Jerónimo competia consigo próprio. E esta noite, no debate (bem) moderado por Clara de Sousa, superou as suas apagadíssimas intervenções frente a Louçã e Sócrates: estava mais determinado, mais categórico, mais seguro de si. E teve o mérito de falar em questões concretas, despindo a habitual ganga ideológica dos seus discursos. Esteve bem ao insurgir-se contra os numerus clausus nos cursos de medicina num país que precisa desesperadamente de médicos, ao denunciar a concertação de preços entre as gasolineiras nas auto-estradas em claro prejuízo do consumidor e ao lembrar que continua por esclarecer o destino de cem mil milhões de fundos comunitários atribuídos pela Europa para o desenvolvimento da nossa agricultura. "Todos os países estão em crise, mas uns estão mais em crise que outros", sustentou.
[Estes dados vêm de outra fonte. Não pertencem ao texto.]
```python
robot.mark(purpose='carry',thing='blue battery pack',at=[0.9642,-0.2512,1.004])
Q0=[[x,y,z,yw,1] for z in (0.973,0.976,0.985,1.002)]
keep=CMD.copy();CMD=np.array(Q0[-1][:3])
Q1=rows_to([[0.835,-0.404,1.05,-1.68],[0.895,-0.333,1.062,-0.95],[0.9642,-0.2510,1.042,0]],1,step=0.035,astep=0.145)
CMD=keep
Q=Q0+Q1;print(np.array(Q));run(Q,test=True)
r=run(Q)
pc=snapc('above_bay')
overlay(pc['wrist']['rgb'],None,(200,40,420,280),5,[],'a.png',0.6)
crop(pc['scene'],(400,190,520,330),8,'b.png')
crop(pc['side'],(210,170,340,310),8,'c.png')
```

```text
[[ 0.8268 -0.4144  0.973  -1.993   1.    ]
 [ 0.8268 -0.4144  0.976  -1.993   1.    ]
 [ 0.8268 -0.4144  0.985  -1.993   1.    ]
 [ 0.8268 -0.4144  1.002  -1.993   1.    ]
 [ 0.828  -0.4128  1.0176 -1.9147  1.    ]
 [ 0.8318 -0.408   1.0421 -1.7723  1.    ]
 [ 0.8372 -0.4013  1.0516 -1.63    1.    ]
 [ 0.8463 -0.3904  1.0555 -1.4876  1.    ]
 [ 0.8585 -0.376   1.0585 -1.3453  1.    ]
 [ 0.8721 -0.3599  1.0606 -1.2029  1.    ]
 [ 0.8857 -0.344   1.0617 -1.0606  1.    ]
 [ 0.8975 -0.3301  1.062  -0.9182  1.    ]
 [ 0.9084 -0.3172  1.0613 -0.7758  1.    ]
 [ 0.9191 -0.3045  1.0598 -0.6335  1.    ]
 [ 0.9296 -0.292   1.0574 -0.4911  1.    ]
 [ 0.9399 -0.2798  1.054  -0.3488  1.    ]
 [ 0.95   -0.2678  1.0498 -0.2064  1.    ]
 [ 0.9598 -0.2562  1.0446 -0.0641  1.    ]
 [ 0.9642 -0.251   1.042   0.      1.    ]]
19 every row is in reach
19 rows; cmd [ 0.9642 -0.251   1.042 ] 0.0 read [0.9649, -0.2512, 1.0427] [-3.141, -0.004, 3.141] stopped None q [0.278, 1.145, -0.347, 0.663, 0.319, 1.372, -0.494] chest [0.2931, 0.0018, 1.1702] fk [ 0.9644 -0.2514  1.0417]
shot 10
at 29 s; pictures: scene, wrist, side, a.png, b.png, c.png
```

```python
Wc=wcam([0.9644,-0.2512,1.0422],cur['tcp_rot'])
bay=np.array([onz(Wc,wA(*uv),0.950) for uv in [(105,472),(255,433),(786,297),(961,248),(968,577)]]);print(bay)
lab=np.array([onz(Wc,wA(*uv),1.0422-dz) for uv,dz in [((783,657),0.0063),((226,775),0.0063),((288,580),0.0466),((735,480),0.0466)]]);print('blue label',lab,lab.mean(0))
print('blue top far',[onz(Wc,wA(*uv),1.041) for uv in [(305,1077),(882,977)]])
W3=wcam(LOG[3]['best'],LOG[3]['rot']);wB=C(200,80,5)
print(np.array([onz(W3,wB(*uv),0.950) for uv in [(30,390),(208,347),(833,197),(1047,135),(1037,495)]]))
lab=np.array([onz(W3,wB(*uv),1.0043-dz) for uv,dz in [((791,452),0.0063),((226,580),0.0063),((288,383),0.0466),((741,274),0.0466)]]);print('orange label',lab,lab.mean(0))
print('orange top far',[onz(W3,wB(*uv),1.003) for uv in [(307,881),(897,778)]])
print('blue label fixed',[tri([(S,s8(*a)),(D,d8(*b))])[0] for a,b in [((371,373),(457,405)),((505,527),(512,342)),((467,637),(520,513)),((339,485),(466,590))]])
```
Portas move-se na televisão como peixe na água e tem um discurso muito fluente, atributos que lhe deram vantagem neste confronto. Mas apreciei a réplica que lhe deu o comunista, hoje enfim relativamente libertado da pilha de papéis que costumam acumular-se à sua frente. Até ao momento, foi o debate de que mais gostei. Desvantagem, neste caso, para os que não estiveram lá.